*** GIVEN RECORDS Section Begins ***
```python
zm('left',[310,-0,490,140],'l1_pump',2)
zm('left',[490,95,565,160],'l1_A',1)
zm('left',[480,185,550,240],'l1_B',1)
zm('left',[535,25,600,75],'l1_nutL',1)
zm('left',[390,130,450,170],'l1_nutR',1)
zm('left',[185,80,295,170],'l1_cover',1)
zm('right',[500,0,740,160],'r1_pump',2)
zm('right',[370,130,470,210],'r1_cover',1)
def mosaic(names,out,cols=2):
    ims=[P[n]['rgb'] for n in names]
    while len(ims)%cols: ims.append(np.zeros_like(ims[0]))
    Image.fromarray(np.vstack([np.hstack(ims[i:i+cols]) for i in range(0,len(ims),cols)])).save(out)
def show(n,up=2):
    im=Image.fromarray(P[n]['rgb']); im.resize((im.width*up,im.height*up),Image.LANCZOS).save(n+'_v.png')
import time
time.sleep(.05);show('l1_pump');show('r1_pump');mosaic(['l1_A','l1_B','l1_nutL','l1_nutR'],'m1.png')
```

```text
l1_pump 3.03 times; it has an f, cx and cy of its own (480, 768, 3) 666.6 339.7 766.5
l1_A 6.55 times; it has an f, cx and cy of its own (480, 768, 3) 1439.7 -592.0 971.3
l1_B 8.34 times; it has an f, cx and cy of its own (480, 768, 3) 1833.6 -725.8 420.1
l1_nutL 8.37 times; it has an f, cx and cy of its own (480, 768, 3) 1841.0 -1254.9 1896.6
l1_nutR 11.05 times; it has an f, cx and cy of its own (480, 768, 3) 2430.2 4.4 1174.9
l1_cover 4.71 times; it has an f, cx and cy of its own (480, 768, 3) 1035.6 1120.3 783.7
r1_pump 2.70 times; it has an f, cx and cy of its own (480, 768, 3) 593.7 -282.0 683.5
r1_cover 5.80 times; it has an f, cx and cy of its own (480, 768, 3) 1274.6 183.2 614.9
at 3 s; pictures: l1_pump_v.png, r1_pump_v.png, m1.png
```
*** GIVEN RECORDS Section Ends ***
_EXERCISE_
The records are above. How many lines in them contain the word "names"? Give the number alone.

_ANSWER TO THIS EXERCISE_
2